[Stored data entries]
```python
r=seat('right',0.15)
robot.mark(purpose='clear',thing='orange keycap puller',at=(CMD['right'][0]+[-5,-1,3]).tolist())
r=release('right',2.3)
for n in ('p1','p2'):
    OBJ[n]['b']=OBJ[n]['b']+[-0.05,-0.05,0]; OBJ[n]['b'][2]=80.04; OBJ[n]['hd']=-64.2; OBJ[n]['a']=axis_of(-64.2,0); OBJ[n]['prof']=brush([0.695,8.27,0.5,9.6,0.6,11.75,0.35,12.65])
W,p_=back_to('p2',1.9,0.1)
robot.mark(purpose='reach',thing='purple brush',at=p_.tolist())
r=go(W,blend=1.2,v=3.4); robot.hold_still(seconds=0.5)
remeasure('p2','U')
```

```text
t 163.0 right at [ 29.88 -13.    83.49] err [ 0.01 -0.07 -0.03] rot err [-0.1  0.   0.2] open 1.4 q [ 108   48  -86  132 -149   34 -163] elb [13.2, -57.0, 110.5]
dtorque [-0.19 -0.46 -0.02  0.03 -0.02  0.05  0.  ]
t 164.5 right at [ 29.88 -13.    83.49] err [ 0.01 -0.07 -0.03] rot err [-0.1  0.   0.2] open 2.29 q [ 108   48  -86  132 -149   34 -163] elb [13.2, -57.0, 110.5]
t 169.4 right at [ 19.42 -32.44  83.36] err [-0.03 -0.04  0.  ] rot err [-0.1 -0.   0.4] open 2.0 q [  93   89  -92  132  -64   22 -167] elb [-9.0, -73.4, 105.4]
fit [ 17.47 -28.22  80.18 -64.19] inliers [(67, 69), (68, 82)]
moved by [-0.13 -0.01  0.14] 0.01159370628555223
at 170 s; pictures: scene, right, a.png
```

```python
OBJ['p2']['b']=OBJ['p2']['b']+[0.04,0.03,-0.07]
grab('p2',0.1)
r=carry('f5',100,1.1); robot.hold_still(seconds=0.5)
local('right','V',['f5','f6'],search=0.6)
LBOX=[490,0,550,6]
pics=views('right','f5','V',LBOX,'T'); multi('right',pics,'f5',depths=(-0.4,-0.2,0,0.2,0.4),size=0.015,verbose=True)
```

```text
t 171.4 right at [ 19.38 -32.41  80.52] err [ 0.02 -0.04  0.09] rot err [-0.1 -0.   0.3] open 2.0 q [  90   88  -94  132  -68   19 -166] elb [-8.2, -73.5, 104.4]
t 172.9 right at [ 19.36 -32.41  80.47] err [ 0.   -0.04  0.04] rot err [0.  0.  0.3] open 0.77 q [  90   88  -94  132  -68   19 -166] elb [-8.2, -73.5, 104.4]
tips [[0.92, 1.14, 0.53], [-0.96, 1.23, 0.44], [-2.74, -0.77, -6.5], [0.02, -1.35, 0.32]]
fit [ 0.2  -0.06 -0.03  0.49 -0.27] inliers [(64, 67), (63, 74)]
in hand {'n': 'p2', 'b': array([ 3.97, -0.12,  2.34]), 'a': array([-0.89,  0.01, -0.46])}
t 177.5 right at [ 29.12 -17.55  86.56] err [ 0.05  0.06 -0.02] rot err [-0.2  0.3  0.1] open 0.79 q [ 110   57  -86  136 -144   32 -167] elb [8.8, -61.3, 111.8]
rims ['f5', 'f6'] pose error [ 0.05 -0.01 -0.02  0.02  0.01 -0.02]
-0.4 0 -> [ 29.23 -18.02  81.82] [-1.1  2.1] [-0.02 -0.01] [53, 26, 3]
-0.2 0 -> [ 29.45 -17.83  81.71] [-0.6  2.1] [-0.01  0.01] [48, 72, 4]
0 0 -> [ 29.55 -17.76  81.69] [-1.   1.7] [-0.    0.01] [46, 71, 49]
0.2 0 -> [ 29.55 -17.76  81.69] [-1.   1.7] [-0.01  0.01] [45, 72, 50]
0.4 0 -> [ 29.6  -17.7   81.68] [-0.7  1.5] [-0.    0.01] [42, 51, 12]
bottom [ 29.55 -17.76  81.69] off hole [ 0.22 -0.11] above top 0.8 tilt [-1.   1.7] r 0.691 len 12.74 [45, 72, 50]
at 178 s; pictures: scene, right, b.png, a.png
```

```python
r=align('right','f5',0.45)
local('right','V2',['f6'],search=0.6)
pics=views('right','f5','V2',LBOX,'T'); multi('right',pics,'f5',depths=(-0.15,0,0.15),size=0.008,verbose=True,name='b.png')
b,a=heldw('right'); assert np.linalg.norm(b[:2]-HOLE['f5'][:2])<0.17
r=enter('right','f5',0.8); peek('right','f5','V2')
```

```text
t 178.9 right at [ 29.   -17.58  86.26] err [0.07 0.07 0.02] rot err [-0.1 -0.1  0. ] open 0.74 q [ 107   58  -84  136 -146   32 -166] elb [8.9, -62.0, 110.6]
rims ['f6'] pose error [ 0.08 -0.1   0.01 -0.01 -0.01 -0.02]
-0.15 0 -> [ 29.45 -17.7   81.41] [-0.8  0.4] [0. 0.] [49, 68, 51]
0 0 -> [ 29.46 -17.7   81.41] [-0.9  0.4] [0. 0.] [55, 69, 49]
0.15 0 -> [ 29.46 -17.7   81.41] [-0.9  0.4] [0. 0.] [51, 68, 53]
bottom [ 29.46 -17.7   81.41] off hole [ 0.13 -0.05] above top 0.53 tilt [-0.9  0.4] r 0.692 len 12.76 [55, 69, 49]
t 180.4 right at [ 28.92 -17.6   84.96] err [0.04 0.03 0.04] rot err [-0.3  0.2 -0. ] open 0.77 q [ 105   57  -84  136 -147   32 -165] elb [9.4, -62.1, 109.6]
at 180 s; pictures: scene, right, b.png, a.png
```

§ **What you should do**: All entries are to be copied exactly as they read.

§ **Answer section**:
```python
r=seat('right',0.15)
robot.mark(purpose='clear',thing='orange keycap puller',at=(CMD['right'][0]+[-5,-1,3]).tolist())
r=release('right',2.3)
for n in ('p1','p2'):
    OBJ[n]['b']=OBJ[n]['b']+[-0.05,-0.05,0]; OBJ[n]['b'][2]=80.04; OBJ[n]['hd']=-64.2; OBJ[n]['a']=axis_of(-64.2,0); OBJ[n]['prof']=brush([0.695,8.27,0.5,9.6,0.6,11.75,0.35,12.65])
W,p_=back_to('p2',1.9,0.1)
robot.mark(purpose='reach',thing='purple brush',at=p_.tolist())
r=go(W,blend=1.2,v=3.4); robot.hold_still(seconds=0.5)
remeasure('p2','U')
```

```text
t 163.0 right at [ 29.88 -13.    83.49] err [ 0.01 -0.07 -0.03] rot err [-0.1  0.   0.2] open 1.4 q [ 108   48  -86  132 -149   34 -163] elb [13.2, -57.0, 110.5]
dtorque [-0.19 -0.46 -0.02  0.03 -0.02  0.05  0.  ]
t 164.5 right at [ 29.88 -13.    83.49] err [ 0.01 -0.07 -0.03] rot err [-0.1  0.   0.2] open 2.29 q [ 108   48  -86  132 -149   34 -163] elb [13.2, -57.0, 110.5]
t 169.4 right at [ 19.42 -32.44  83.36] err [-0.03 -0.04  0.  ] rot err [-0.1 -0.   0.4] open 2.0 q [  93   89  -92  132  -64   22 -167] elb [-9.0, -73.4, 105.4]
fit [ 17.47 -28.22  80.18 -64.19] inliers [(67, 69), (68, 82)]
moved by [-0.13 -0.01  0.14] 0.01159370628555223
at 170 s; pictures: scene, right, a.png
```

```python
OBJ['p2']['b']=OBJ['p2']['b']+[0.04,0.03,-0.07]
grab('p2',0.1)
r=carry('f5',100,1.1); robot.hold_still(seconds=0.5)
local('right','V',['f5','f6'],search=0.6)
LBOX=[490,0,550,6]
pics=views('right','f5','V',LBOX,'T'); multi('right',pics,'f5',depths=(-0.4,-0.2,0,0.2,0.4),size=0.015,verbose=True)
```

```text
t 171.4 right at [ 19.38 -32.41  80.52] err [ 0.02 -0.04  0.09] rot err [-0.1 -0.   0.3] open 2.0 q [  90   88  -94  132  -68   19 -166] elb [-8.2, -73.5, 104.4]
t 172.9 right at [ 19.36 -32.41  80.47] err [ 0.   -0.04  0.04] rot err [0.  0.  0.3] open 0.77 q [  90   88  -94  132  -68   19 -166] elb [-8.2, -73.5, 104.4]
tips [[0.92, 1.14, 0.53], [-0.96, 1.23, 0.44], [-2.74, -0.77, -6.5], [0.02, -1.35, 0.32]]
fit [ 0.2  -0.06 -0.03  0.49 -0.27] inliers [(64, 67), (63, 74)]
in hand {'n': 'p2', 'b': array([ 3.97, -0.12,  2.34]), 'a': array([-0.89,  0.01, -0.46])}
t 177.5 right at [ 29.12 -17.55  86.56] err [ 0.05  0.06 -0.02] rot err [-0.2  0.3  0.1] open 0.79 q [ 110   57  -86  136 -144   32 -167] elb [8.8, -61.3, 111.8]
rims ['f5', 'f6'] pose error [ 0.05 -0.01 -0.02  0.02  0.01 -0.02]
-0.4 0 -> [ 29.23 -18.02  81.82] [-1.1  2.1] [-0.02 -0.01] [53, 26, 3]
-0.2 0 -> [ 29.45 -17.83  81.71] [-0.6  2.1] [-0.01  0.01] [48, 72, 4]
0 0 -> [ 29.55 -17.76  81.69] [-1.   1.7] [-0.    0.01] [46, 71, 49]
0.2 0 -> [ 29.55 -17.76  81.69] [-1.   1.7] [-0.01  0.01] [45, 72, 50]
0.4 0 -> [ 29.6  -17.7   81.68] [-0.7  1.5] [-0.    0.01] [42, 51, 12]
bottom [ 29.55 -17.76  81.69] off hole [ 0.22 -0.11] above top 0.8 tilt [-1.   1.7] r 0.691 len 12.74 [45, 72, 50]
at 178 s; pictures: scene, right, b.png, a.png
```

```python
r=align('right','f5',0.45)
local('right','V2',['f6'],search=0.6)
pics=views('right','f5','V2',LBOX,'T'); multi('right',pics,'f5',depths=(-0.15,0,0.15),size=0.008,verbose=True,name='b.png')
b,a=heldw('right'); assert np.linalg.norm(b[:2]-HOLE['f5'][:2])<0.17
r=enter('right','f5',0.8); peek('right','f5','V2')
```

```text
t 178.9 right at [ 29.   -17.58  86.26] err [0.07 0.07 0.02] rot err [-0.1 -0.1  0. ] open 0.74 q [ 107   58  -84  136 -146   32 -166] elb [8.9, -62.0, 110.6]
rims ['f6'] pose error [ 0.08 -0.1   0.01 -0.01 -0.01 -0.02]
-0.15 0 -> [ 29.45 -17.7   81.41] [-0.8  0.4] [0. 0.] [49, 68, 51]
0 0 -> [ 29.46 -17.7   81.41] [-0.9  0.4] [0. 0.] [55, 69, 49]
0.15 0 -> [ 29.46 -17.7   81.41] [-0.9  0.4] [0. 0.] [51, 68, 53]
bottom [ 29.46 -17.7   81.41] off hole [ 0.13 -0.05] above top 0.53 tilt [-0.9  0.4] r 0.692 len 12.76 [55, 69, 49]
t 180.4 right at [ 28.92 -17.6   84.96] err [0.04 0.03 0.04] rot err [-0.3  0.2 -0. ] open 0.77 q [ 105   57  -84  136 -147   32 -165] elb [9.4, -62.1, 109.6]
at 180 s; pictures: scene, right, b.png, a.png
```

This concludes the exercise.